《關於上一次講課莫比烏斯反演出鍋了所以整理一下那些事》
上次講課用莫比烏斯反演的時候講出鍋了,所以總結一下
前置芝士
整除分塊
----轉載自dalao部落格
問題:求\(\sum_{i=1}^N \lfloor \frac Ni \rfloor\),其中\(N \leq 10^{12}\)
對於\(\large \lfloor \frac Ni \rfloor\)最多可存在\(2\sqrt{N}\)種取值
可以分類討論\(i\)的取值,當\(i\le \sqrt{N}\)時,存在\(\sqrt{N}\)種取值,而對於\(i\gt\sqrt{N},\large{\frac Ni}\lt\sqrt{N}\),最多也僅有\(\sqrt{N}\)種取值,所以最多可存在\(2\sqrt{N}\)

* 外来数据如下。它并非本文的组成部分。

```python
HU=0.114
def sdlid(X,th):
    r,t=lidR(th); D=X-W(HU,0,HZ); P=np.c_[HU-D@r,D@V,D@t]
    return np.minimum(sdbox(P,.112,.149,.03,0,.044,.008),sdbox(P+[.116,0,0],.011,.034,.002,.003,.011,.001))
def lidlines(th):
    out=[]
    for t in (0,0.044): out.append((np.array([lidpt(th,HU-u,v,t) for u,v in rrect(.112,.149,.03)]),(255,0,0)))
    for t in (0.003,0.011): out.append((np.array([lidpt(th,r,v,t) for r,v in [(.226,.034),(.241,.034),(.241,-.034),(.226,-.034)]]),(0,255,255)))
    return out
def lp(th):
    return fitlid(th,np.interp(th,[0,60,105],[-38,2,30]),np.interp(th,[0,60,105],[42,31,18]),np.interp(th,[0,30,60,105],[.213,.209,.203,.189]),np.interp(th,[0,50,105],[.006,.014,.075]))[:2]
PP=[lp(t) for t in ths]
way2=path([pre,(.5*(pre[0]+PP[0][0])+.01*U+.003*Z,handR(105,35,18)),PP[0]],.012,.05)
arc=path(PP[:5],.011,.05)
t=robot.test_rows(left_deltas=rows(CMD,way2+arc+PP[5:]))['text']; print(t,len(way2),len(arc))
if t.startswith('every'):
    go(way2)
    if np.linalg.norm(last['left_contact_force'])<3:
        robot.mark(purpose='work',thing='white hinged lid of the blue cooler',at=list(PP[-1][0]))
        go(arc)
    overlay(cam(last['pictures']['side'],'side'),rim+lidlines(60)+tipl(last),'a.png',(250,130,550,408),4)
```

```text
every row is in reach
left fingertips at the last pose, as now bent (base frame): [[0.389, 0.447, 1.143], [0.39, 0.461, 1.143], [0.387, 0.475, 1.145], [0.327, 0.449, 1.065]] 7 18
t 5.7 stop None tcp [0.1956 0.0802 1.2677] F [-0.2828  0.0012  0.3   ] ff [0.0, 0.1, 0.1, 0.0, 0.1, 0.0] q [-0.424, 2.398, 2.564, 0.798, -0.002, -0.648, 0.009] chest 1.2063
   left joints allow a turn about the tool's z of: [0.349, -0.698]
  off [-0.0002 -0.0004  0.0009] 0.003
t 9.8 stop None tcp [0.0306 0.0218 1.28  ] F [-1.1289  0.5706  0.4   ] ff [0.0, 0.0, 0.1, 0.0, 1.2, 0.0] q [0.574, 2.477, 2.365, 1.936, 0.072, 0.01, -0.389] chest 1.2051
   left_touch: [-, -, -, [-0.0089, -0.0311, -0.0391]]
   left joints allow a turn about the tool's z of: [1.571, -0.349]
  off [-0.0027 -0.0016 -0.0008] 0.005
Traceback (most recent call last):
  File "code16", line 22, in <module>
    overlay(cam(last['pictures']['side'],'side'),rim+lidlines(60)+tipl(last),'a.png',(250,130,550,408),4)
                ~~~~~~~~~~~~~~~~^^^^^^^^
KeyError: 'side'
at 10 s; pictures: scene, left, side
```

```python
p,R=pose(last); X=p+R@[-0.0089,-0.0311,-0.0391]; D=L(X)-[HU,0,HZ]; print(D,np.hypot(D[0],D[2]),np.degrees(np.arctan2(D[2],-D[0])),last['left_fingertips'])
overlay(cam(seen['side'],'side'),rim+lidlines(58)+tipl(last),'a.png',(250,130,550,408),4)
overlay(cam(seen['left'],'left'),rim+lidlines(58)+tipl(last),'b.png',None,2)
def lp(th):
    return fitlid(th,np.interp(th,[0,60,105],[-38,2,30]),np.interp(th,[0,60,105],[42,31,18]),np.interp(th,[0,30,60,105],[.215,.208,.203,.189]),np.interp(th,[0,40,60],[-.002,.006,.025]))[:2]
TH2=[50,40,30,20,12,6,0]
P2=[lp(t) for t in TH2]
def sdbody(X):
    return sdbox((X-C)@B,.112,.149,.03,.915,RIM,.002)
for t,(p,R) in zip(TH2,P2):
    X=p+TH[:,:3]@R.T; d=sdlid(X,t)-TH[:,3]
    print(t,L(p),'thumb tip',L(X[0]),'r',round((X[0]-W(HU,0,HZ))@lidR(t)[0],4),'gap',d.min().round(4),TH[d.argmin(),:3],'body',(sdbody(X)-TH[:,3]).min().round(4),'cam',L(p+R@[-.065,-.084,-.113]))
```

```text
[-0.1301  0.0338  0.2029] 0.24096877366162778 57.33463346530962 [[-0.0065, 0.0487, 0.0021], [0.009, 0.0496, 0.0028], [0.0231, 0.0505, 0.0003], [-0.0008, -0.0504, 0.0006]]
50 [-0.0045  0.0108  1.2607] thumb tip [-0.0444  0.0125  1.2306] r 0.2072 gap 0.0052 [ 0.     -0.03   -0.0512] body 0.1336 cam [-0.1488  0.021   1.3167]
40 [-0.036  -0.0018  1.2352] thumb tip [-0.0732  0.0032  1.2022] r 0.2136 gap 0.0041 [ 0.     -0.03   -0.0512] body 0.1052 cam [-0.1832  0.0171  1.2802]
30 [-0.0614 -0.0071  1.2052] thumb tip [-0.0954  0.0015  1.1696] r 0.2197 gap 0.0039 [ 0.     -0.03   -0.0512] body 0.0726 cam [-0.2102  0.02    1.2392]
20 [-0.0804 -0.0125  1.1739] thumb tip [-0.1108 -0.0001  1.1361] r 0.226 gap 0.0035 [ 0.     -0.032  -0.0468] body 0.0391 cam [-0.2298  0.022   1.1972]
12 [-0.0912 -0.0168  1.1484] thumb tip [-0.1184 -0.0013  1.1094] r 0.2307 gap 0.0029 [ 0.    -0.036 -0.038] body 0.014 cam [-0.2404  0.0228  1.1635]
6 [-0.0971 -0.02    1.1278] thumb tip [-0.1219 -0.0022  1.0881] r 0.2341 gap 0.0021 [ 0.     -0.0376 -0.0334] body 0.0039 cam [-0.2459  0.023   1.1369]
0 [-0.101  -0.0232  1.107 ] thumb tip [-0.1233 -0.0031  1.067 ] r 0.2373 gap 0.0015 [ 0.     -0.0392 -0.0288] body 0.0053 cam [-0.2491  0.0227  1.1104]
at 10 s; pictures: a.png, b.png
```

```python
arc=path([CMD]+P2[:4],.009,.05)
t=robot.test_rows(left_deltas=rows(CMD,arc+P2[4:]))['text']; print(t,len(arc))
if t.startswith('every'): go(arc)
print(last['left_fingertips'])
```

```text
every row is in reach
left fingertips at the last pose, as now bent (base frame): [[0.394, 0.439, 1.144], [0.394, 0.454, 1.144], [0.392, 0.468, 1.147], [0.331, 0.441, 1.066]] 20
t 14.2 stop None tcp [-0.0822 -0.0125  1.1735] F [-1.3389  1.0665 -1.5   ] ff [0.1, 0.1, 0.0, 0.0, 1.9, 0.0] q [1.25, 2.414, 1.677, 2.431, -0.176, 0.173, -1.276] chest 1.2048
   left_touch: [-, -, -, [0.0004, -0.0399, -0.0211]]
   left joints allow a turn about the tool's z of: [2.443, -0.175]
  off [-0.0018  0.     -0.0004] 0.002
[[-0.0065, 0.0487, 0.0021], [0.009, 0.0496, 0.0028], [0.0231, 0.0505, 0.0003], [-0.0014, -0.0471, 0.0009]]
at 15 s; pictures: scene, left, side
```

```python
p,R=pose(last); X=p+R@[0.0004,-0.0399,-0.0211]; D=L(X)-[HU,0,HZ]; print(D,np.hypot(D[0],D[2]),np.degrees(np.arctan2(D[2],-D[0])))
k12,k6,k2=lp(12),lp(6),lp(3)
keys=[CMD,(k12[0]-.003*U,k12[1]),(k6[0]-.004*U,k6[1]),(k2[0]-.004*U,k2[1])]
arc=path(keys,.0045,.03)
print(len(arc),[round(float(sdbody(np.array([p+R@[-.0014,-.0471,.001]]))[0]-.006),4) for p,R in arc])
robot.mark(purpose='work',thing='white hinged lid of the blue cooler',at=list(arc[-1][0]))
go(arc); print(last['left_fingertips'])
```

另外的話設\(\large \lfloor \frac N{i'} \rfloor\) 與 \(\large \lfloor \frac Ni \rfloor\)相等,那麼對於\(i'\)最大值為\(\large \left \lfloor \frac N{\left \lfloor \frac Ni \right \rfloor\ } \right \rfloor\)
證明的話我們對於\(\large{ \lfloor \frac Ni \rfloor}=k\),可以轉化為\(ki+r=N\),其中的\(1\le\ r\lt\ i\),那麼對於\(\large{\lfloor \frac N{i+d} \rfloor}=k\)
於是可以算出\(\begin{aligned}i'=i+d_{max} =i+\lfloor \frac rk \rfloor =i+\left \lfloor \frac {N \;mod\; i}{\lfloor \frac Ni \rfloor} \right \rfloor =i+\left \lfloor \frac {N-\lfloor \frac Ni\rfloor i}{\lfloor \frac Ni \rfloor} \right \rfloor =\left \lfloor i + \frac {N-\lfloor \frac Ni\rfloor i}{\lfloor \frac Ni \rfloor} \right \rfloor =\left \lfloor \frac{\lfloor \frac Ni \rfloor i}{\lfloor \frac Ni \rfloor} + \frac {N-\lfloor \frac Ni\rfloor i}{\lfloor \frac Ni \rfloor} \right \rfloor =\left \lfloor \frac N{\lfloor \frac Ni \rfloor} \right \rfloor \quad \quad\end{aligned}\)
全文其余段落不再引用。